Il leur fallut presque deux heures pour revenir à Compassion. Ils marchaient lourdement, ils étaient fatigués et ils continuaient à scruter de temps à autre la végétation, sans s’arrêter. À un moment, il se mit à bruiner, puis les rayons bleus de la Gemme reluisirent dans le ciel et disparurent à nouveau. Enfin, ils aperçurent la lumière de la tour et, inconsciemment, ils accélérèrent le rythme. On entendait des pas de l’autre côté des pieux et Dashvara se demanda que diables avaient fait Zamoy et Miflin pour s’être laissés rattraper alors que Lumon avait mis quand même du temps à retrouver ses flèches. Il devait rester une centaine de pas pour arriver à la porte de la palissade de la Compassion, située sous la tour, quand la voix de Zamoy retentit, de l’autre côté.
— Une course jusqu’au baraquement, frère !
— Tu es fou ? —lui répliqua Miflin avec un grognement fatigué.
Le visage de Dashvara s’illumina. Toute sa fatigue se volatilisa.
— Jusqu’à la tour, je suis partant !
— Ah ! C’est bien, cousin ! —se réjouit Zamoy.
— Pff, je vais vous battre, tous les deux, vous allez voir ! —lança Makarva.
— Bande d’écervelés —marmonna Miflin.
— Cela servirait à quelque chose de vous rappeler que vous avez des armes et des cottes de mailles ? —intervint Lumon sur un ton calme.
Dashvara se contenta de lui sourire largement.
— Un ! —lança Zamoy.
Le chauve devait être plus ou moins à la même hauteur, estima Dashvara.
— Deux ! —continua à compter Zamoy—. Tu te joins à nous, frère ?
— Pas question —répliqua le Poète.
— Et trois !
Zamoy cria et ils partirent en courant. Leurs bottes s’enfonçaient dans la boue à chaque pas. Makarva devança Dashvara et celui-ci tenta de le rattraper, mais le maudit était toujours plus agile que lui pour courir. Les pas précipités de l’autre côté indiquaient que Zamoy était devant lui aussi. Mmpf.
Il restait quelques pas à Makarva pour arriver à la porte quand celle-ci s’ouvrit et Zamoy sortit la mine triomphale. Makarva lui rentra presque dedans et le Chauve dut le prendre par le bras pour le freiner. Ils pouffèrent. Quelques pas en arrière, Dashvara grogna et cessa de courir, la respiration haletante.

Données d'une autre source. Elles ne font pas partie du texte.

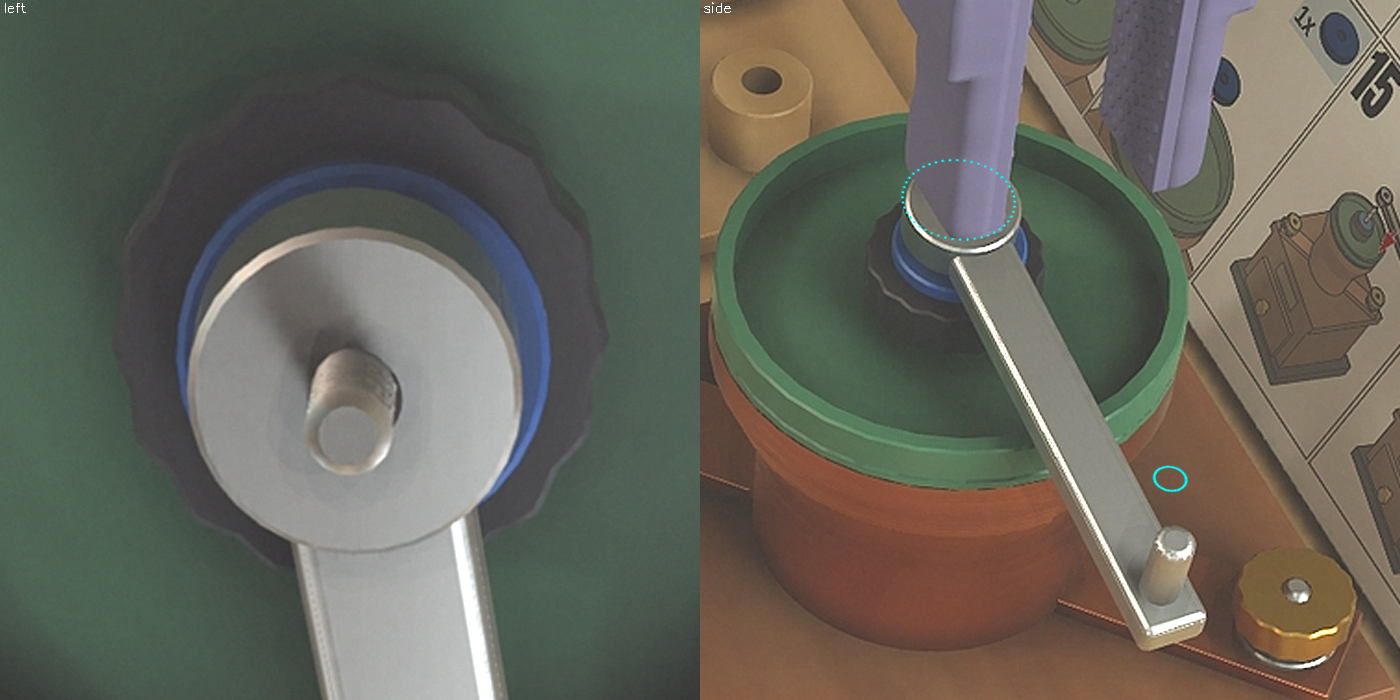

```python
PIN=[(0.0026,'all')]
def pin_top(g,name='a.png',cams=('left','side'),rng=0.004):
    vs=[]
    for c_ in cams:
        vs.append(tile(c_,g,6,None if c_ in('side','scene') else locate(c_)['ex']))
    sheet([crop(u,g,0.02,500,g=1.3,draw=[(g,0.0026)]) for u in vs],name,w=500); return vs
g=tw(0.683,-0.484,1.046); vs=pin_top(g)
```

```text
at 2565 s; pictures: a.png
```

— Allez, cousin, ne t’arrête pas ! —l’encouragea Zamoy.
Dashvara dissimula sa toux avec un raclement de gorge et ignora le goût du sang. Cela lui arrivait souvent quand il courait ou quand il se sentait nerveux. Tsu disait que son mal ne guérissait pas à cause du climat ; le drow avait essayé de le rétablir complètement, mais cela faisait bien deux ans que Dashvara avait renoncé à lui demander un remède miracle. Rassure-toi, je crois que tu as perdu plus de sang en combattant qu’en toussant, pensa-t-il. Il franchit enfin la porte et marmotta :
— Bah. Je vous ai laissés gagner. Qu’est-ce vous croyiez ? À Compassion je vis et avec compassion j’agis.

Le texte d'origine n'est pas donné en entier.